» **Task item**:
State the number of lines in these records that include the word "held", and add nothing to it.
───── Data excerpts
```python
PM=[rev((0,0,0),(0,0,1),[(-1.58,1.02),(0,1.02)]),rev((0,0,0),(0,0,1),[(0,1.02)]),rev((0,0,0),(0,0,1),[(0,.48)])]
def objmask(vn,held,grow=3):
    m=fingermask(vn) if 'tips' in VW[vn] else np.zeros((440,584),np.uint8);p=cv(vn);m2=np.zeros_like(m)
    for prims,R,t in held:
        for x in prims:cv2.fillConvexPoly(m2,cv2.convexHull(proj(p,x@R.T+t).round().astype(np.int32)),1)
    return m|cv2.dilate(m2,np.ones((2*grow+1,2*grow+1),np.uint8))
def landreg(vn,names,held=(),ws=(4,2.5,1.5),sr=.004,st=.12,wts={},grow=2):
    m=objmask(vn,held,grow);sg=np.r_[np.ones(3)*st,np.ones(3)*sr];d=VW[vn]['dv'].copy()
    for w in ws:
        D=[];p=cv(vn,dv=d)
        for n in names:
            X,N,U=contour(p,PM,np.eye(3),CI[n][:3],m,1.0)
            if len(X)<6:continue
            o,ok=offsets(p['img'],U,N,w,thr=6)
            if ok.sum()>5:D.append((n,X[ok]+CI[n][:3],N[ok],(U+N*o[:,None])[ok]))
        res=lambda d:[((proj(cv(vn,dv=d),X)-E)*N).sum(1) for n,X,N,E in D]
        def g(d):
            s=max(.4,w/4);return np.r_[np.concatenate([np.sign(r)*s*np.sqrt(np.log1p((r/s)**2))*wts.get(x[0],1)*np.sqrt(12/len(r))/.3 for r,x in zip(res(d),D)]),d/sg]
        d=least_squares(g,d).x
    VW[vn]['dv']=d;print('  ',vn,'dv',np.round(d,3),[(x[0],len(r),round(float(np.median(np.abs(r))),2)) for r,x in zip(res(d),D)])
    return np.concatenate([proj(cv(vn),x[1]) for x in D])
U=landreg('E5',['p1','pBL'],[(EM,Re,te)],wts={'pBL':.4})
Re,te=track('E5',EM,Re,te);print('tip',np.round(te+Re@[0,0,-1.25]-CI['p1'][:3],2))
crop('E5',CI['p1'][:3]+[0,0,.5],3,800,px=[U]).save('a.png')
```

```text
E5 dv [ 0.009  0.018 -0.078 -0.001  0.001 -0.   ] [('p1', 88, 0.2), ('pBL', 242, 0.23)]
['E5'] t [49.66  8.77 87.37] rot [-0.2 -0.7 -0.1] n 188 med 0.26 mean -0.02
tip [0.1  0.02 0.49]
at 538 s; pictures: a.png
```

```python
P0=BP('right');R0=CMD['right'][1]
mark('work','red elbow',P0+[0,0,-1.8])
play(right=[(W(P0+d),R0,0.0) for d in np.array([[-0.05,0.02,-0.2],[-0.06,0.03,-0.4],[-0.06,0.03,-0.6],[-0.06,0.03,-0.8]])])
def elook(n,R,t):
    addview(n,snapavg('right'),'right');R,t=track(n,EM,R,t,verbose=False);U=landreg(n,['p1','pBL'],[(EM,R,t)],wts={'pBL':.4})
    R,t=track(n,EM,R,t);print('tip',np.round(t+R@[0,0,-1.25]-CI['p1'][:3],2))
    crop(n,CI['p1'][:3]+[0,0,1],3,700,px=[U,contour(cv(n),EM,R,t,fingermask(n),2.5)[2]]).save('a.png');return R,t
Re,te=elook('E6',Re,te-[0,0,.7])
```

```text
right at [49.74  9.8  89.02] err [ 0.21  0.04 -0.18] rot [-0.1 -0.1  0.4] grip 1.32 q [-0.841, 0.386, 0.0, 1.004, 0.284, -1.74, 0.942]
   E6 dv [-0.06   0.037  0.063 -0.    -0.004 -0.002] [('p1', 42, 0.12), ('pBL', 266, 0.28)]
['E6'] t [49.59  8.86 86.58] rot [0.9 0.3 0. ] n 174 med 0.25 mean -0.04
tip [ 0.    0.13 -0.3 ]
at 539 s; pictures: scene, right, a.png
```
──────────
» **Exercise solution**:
4